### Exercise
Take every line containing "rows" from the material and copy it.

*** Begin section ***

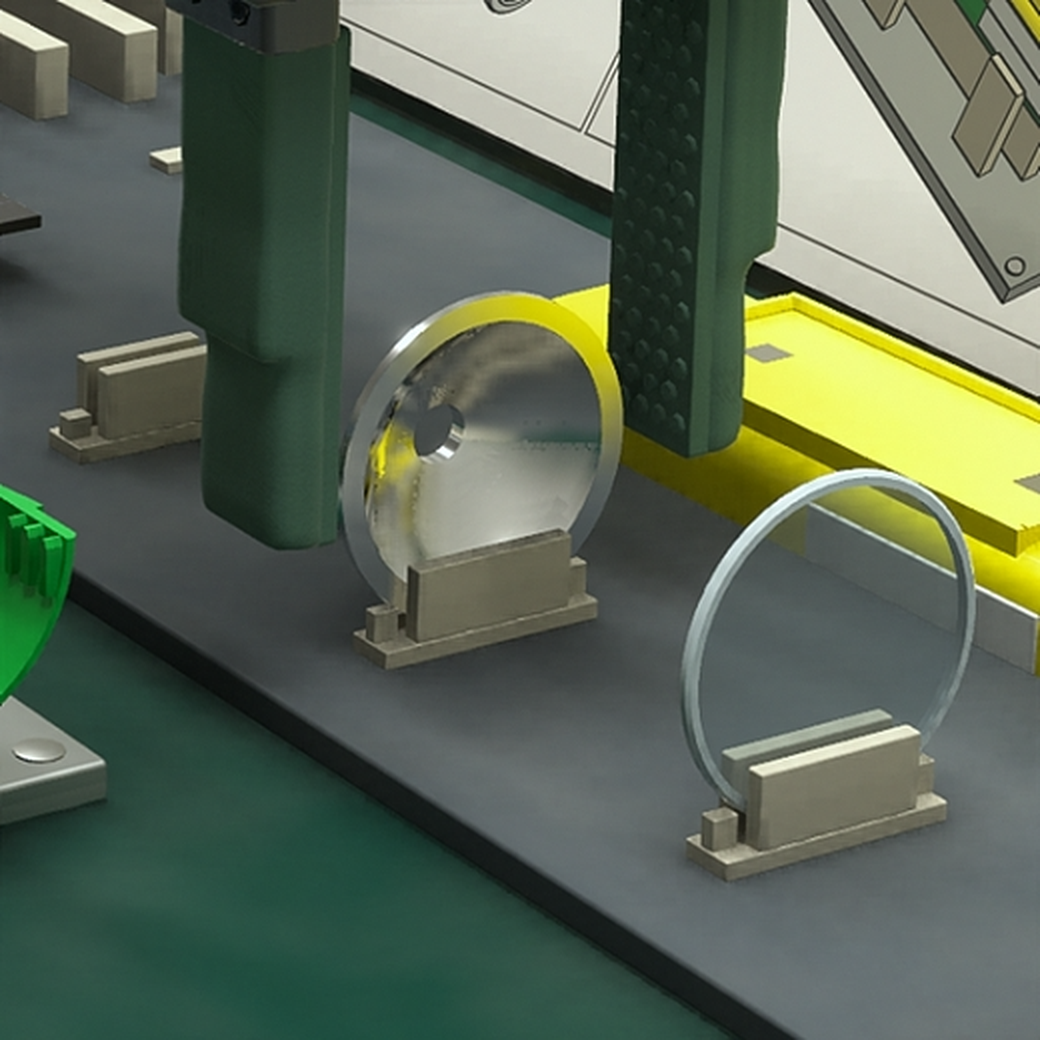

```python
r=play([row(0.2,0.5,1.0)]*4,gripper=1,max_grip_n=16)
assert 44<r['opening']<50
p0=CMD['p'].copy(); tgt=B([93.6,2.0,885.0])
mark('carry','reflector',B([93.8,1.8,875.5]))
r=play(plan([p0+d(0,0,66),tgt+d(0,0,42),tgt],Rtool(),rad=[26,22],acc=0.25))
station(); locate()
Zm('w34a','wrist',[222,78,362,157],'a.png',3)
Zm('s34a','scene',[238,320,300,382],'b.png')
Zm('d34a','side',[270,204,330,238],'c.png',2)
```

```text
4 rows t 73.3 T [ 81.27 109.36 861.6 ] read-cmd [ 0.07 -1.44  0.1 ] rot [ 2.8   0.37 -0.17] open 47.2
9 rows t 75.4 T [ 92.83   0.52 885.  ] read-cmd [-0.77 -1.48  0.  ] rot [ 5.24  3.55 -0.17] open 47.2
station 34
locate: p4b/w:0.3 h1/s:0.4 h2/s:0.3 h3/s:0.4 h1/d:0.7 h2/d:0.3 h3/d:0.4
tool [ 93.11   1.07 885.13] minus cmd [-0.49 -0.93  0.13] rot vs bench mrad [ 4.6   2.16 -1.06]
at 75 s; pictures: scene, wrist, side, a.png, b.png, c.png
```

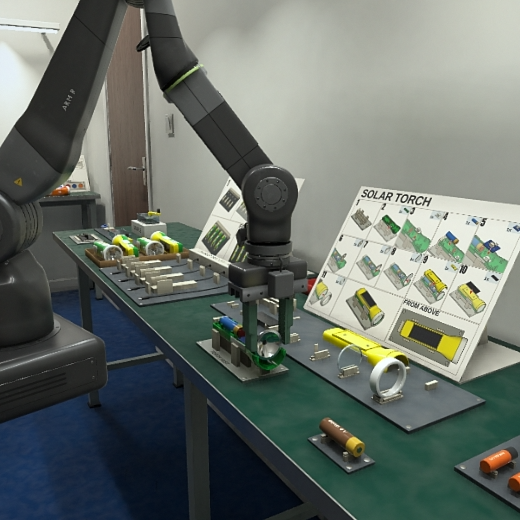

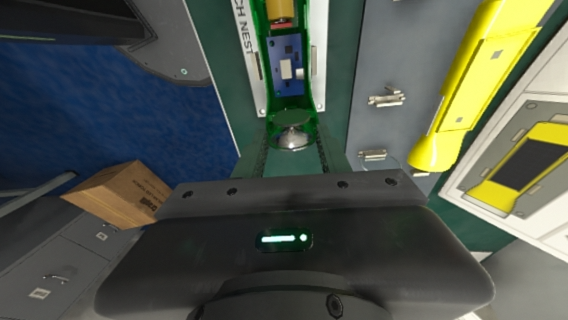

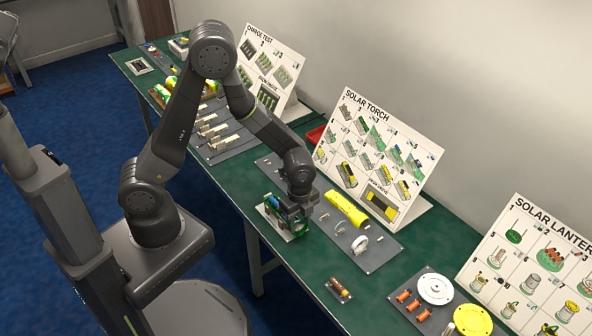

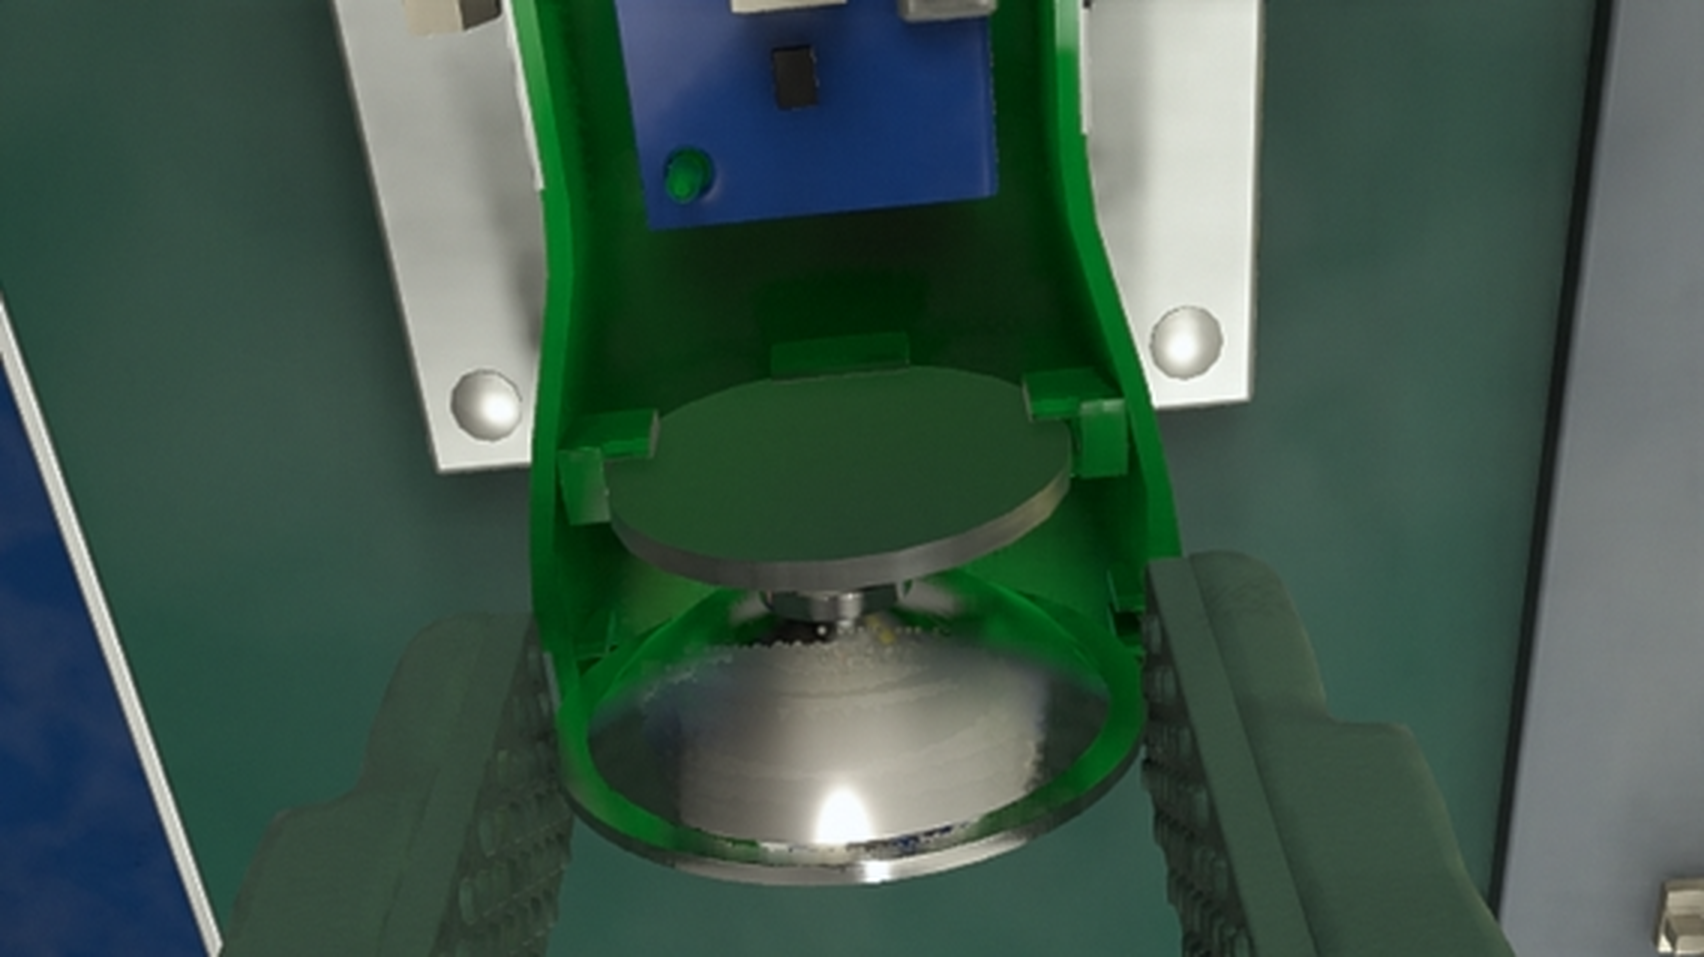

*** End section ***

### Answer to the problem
4 rows t 73.3 T [ 81.27 109.36 861.6 ] read-cmd [ 0.07 -1.44  0.1 ] rot [ 2.8   0.37 -0.17] open 47.2
9 rows t 75.4 T [ 92.83   0.52 885.  ] read-cmd [-0.77 -1.48  0.  ] rot [ 5.24  3.55 -0.17] open 47.2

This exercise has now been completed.